Sobre o acesso à fotografia de parto no Brasil

 

Ao inscrever a criança no seio da família, a questão da fotografia de parto parece ser restrita a decisões de âmbito familiar, isto é, dos diferentes registros que a família decide fazer a respeito dos seus. Esta seria (e essencialmente deveria ser) uma decisão de ordem particular se o acesso à fotografia e aos meios de fotografar fosse igual para todos. Não é. A fotografia foi, ao longo de sua história, acessível a indivíduos e a grupos economicamente privilegiados, daí, entre outras coisas, os esforços materiais e simbólicos empenhados no período vitoriano para o registro dos entes queridos falecidos. Contudo, na pós-modernidade, o acesso a dispositivos móveis com câmeras amplia a possibilidade de registro, torna a fotografia parte da vida cotidiana, derruba muito dos seus rituais — podendo também criar outros — e viabiliza, através das redes sociais digitais, a circulação em massa das imagens.

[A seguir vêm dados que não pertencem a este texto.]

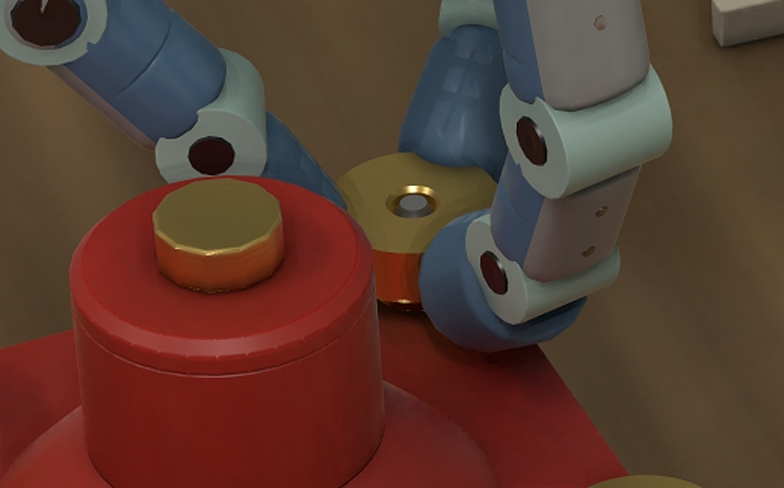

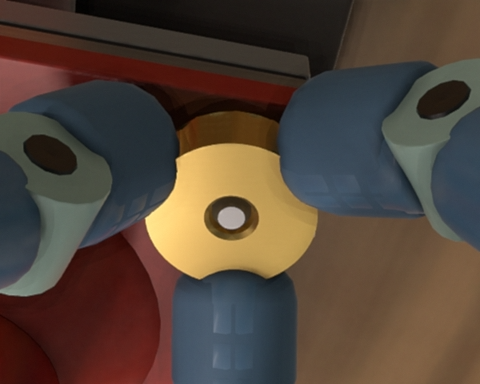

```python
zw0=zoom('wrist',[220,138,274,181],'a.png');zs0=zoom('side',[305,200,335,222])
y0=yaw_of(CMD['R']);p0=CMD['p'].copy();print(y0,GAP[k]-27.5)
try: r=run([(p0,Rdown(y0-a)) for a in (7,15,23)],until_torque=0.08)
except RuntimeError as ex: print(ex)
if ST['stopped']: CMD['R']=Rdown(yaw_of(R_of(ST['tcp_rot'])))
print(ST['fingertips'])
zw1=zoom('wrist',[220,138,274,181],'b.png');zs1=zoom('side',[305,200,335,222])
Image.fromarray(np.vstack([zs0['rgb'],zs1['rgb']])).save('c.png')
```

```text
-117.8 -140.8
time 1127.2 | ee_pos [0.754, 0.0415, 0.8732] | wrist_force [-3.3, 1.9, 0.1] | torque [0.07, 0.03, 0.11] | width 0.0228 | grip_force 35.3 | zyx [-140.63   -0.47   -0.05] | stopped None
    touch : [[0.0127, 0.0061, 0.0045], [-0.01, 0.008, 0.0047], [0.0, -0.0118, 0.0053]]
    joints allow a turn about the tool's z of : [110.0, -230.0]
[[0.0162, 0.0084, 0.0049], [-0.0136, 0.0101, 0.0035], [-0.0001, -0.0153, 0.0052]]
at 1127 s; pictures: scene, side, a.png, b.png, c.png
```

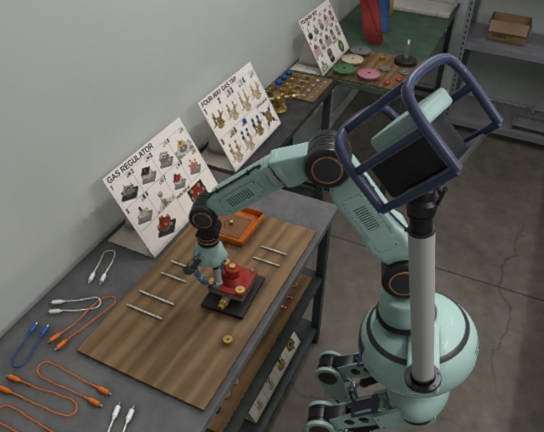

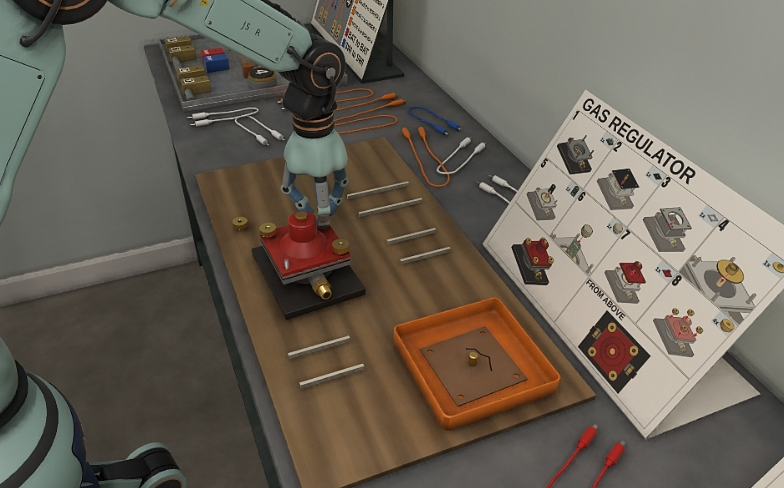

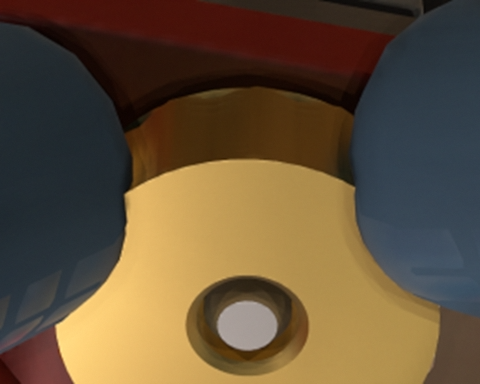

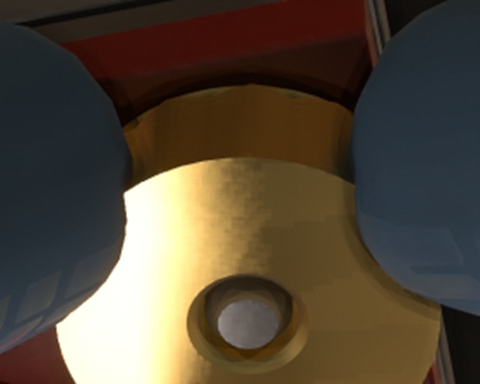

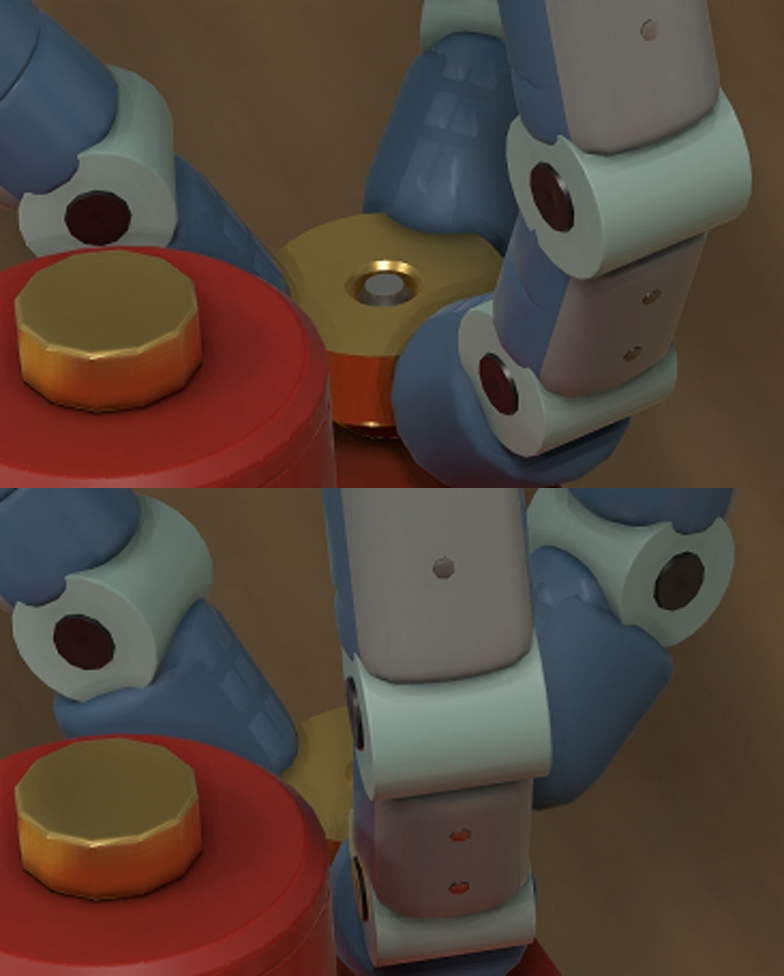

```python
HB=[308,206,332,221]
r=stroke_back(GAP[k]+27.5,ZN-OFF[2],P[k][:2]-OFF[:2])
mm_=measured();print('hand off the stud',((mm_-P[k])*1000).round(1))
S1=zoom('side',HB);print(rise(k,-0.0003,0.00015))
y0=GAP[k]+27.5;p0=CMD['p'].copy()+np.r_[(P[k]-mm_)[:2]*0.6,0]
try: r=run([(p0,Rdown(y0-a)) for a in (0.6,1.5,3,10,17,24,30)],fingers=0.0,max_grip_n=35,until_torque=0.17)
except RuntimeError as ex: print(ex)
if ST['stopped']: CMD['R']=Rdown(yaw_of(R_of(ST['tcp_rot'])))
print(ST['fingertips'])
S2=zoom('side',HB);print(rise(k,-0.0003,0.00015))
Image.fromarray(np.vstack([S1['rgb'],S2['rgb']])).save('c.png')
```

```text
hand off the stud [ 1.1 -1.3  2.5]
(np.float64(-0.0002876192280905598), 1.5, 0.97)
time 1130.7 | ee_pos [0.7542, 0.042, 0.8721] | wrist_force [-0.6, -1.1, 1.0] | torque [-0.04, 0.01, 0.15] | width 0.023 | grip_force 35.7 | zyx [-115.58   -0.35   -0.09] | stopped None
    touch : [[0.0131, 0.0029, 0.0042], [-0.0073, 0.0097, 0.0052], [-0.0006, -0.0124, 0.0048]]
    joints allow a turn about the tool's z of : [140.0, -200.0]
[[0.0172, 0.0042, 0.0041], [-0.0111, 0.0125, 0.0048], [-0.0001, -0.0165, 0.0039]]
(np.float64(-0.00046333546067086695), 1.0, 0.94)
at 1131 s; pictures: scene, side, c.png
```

Em 2024, há cerca de 258 milhões de aparelhos celulares em uso no Brasil (Correio de Minas, 2024). Não podemos falar em democratização do acesso a dispositivos móveis — e por extensão a mecanismos de registro fotográfico —, mas, pelo menos, podemos inferir que há uma facilidade de acesso à fotografia através desses dispositivos. Desse modo, seria possível inferir também que haveria uma facilitação da fotografia de parto em função do acesso aos dispositivos. Porém há um conjunto de outros fatores relacionados ao atendimento da parturiente e da sua família e da humanização dos procedimentos médicos relacionados ao parto que acabam por inviabilizar o registro desse momento quando há o desejo da família em fazê-lo. Isto é, além da disponibilidade de um dispositivo para registro (câmera, celular ou outro) há de se considerar, no contexto da medicalização do parto, algumas outras possibilidades que impedem a fotografia, tais como: proibição de acesso ao lugar do parto com o dispositivo de captação; proibição do registro; parto em local com condições inadequadas ou mesmo insalubres ou proibição de entrada no local do parto de acompanhante, entre outros.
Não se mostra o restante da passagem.